Hartford Reduces Year-End Capital Margin Forecast (Update1)
By Linda Shen
November 3, 2008
Nov. 3 (Bloomberg) -- Hartford Financial Services Group Inc., the insurer that got an investment from Germany's Allianz SE in October, said its year-end capital margin may be lower than previously forecast because of declining stock prices.
Hartford will have $2 billion more than required to qualify for an AA rating if the Standard & Poor's 500 Index is at 900 on Dec. 31, the insurer said in a statement today. That compares with a $3.5 billion estimate on Oct. 6, after the Allianz transaction was announced, a projection based on the S&P reaching at 1,165 at yearend.
Slumping equity markets are pressuring results at life insurers because they guarantee minimum payments on some stock- based retirement investments even when benchmark indexes fall. Hartford, based in the Connecticut city of the same name, recorded a $932 million charge tied to its retirement products in the third quarter. The S&P has plunged 34 percent this year.
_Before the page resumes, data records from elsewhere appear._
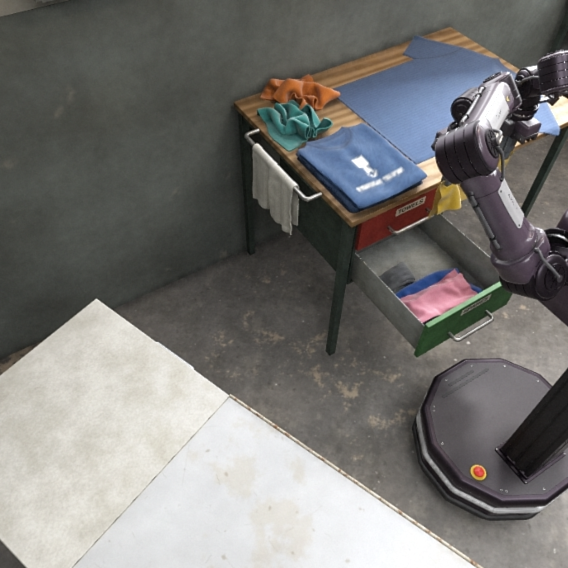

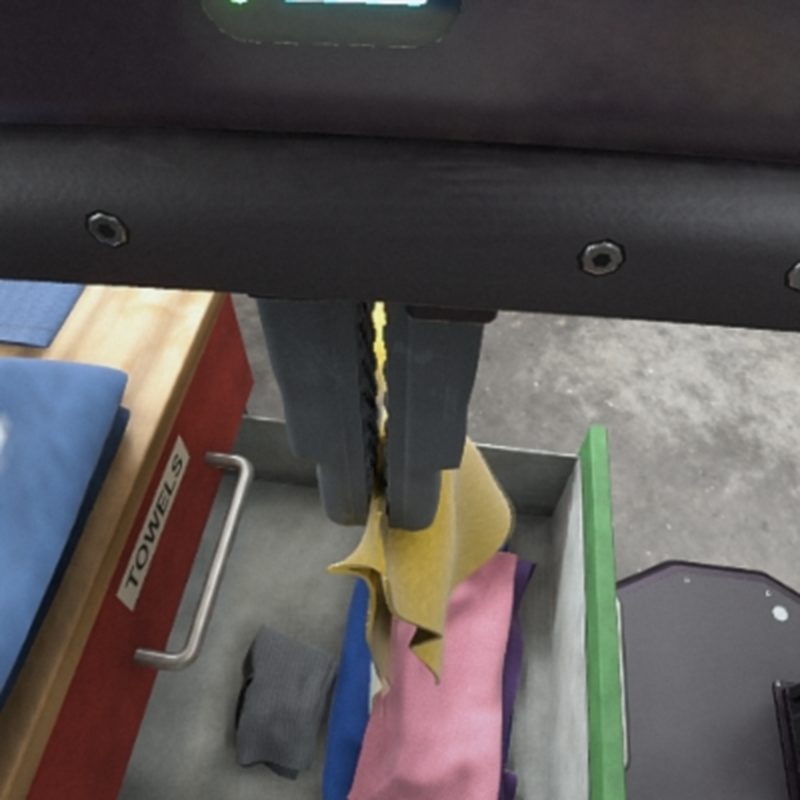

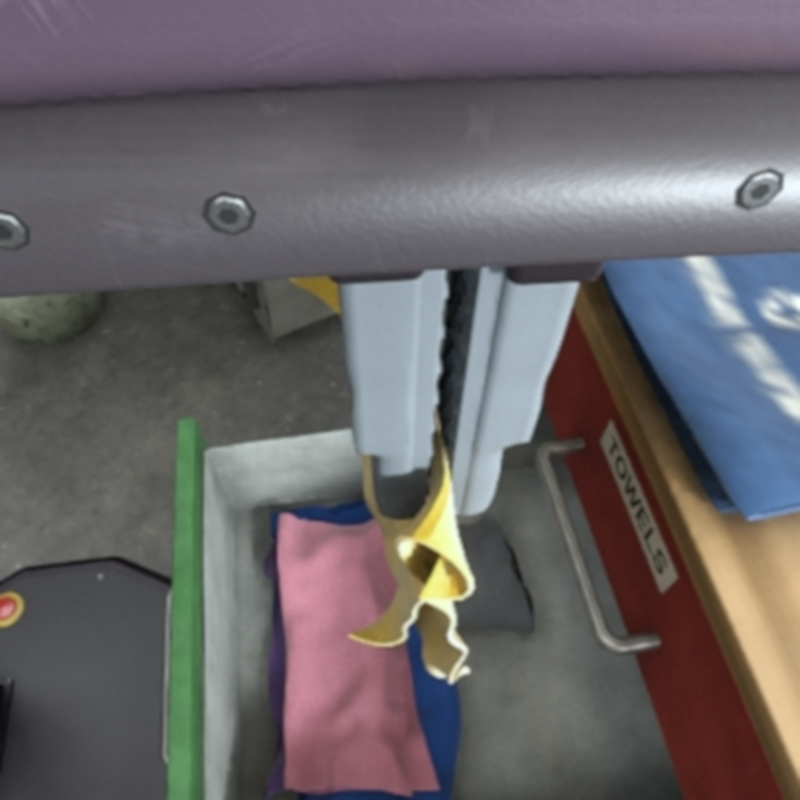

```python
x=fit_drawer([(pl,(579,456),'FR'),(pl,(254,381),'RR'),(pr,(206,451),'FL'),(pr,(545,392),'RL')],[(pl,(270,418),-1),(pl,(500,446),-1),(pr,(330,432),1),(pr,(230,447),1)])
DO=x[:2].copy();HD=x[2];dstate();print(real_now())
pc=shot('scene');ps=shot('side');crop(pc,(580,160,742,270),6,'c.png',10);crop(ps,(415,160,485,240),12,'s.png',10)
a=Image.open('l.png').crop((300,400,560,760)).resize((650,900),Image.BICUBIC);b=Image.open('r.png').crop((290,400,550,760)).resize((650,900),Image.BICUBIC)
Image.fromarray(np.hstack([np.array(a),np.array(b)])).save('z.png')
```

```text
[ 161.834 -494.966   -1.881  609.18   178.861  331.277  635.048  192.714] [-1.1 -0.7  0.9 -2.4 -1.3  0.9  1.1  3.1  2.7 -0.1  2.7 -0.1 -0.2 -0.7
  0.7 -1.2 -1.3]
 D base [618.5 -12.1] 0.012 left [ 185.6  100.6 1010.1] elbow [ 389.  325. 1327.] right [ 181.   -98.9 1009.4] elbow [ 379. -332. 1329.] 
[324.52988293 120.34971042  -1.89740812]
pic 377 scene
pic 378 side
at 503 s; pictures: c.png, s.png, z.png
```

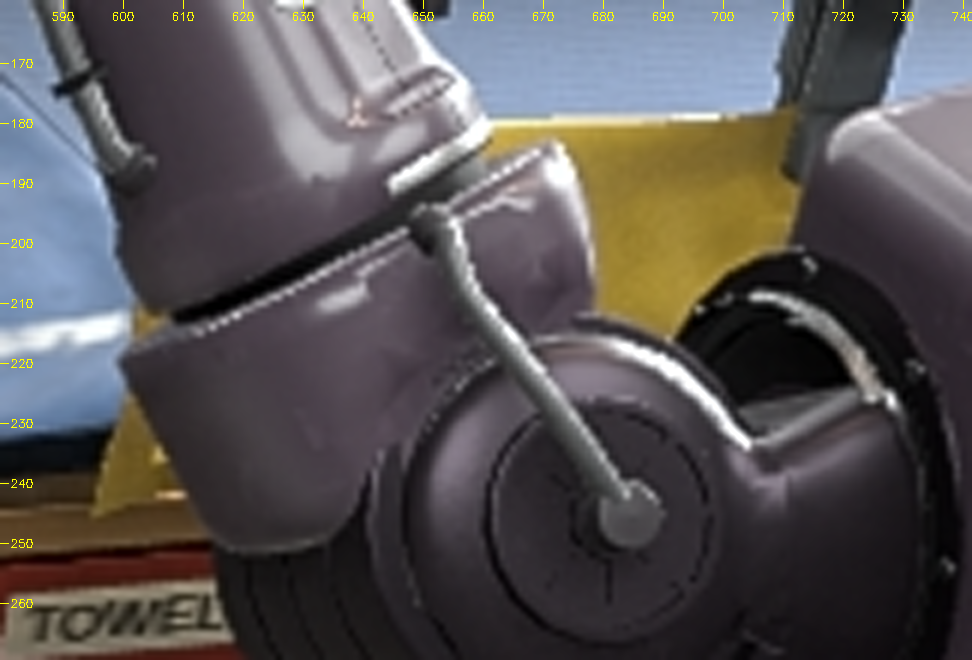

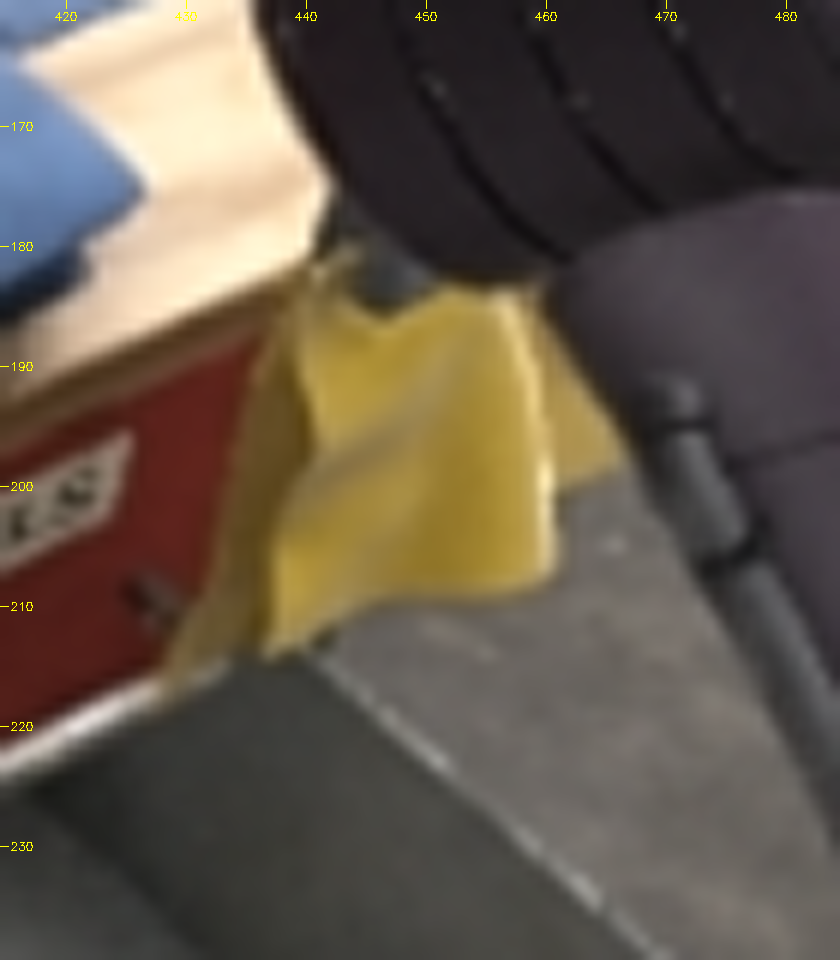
Hartford is ``financially strong and well capitalized,'' and has ``access to additional sources of capital without tapping public markets or other capital raising options,'' the firm said.
Hartford advanced 89 cents, or 8.6 percent, to $11.21 in early trading at 8:24 a.m. in New York.
The insurer said it had access to a $500 million contingent credit facility and a $1.9 billion bank credit line and that property and casualty businesses would continue to have capital above the threshold for an AA rating.
Chief Executive Officer Ramani Ayer secured a $2.5 billion investment from Allianz last month to cushion against declines in the insurer's holdings. Hartford, whose stock is down 88 percent this year, was also rocked by the falling value of bonds tied to ailing financial companies. The insurer posted a $2.63 billion loss for the third quarter.